Mihail Lebedev

Iourka

une légende zyriène (1928)




La légende de Iourka est une histoire étrange, où le bien et le mal sont étroitement entremêlés. Au début du récit, Iourka est un jeune héros, fort et ingénieux. Mais tout héros qu’il est, il a ses faiblesses : si sa résistance physique et morale à l’effort n’a quasiment pas de limite, il ne faut pas plus qu’un petit abcès dans le dos pour le terrasser et le clouer au lit. Et ainsi, dans l’adversité, Iourka constate que personne ne vient à son secours. Cette indifférence générale le pousse à voler chez ses voisins la nourriture qu’on n’a pas voulu lui offrir. Mais ce qui aurait pu n’être qu’un petit larcin occasionnel va devenir une habitude criminelle, il se met à voler par paresse et par gourmandise : en dérobant régulièrement le bétail des environs pour sa consommation personnelle, il met en péril la vie de tous les villageois. Comme on dit en komi, après avoir montré sa face, Iourka révèle son revers. Il est intéressant de voir, dans ce poème, la naissance d’un antihéros résultant de l’indifférence de la communauté.

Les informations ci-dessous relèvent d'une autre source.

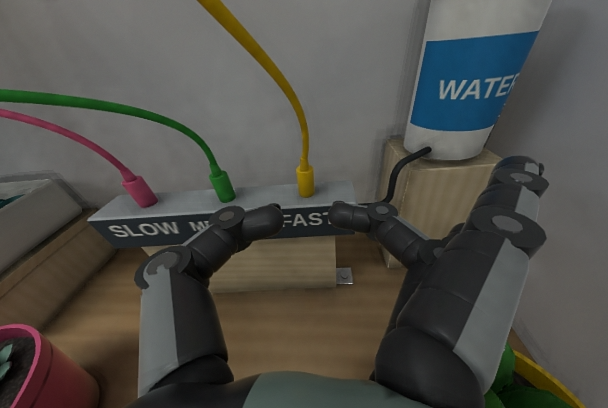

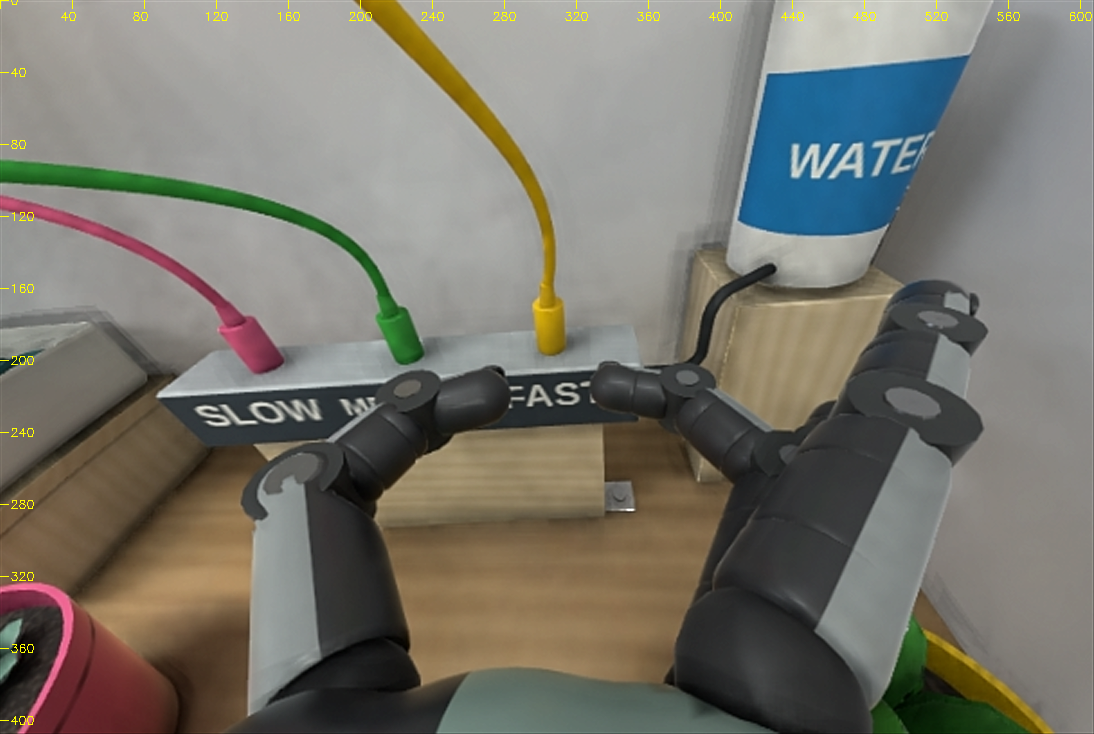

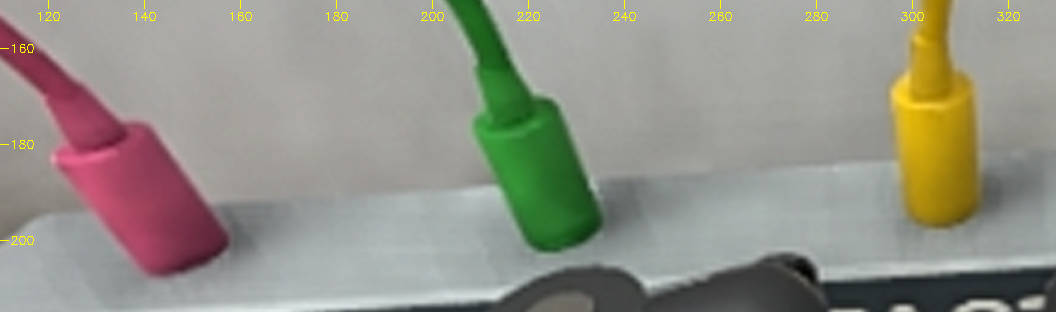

Le personnage qui sert d’intermédiaire entre Iourka et les villageois, mais aussi entre Dieu et les hommes, c’est le parrain. Le rôle du parrain, chez les anciens Komis, est plus important encore que celui des parents génétiques, dans la mesure où il a une responsabilité spirituelle : parrain et marraine sont en quelque sorte des parents célestes, par opposition aux parents terrestres. Si quelqu’un peut s’opposer à l’invincible Iourka, quitte à empêcher un crime par un crime, ce ne saurait donc être que son parrain.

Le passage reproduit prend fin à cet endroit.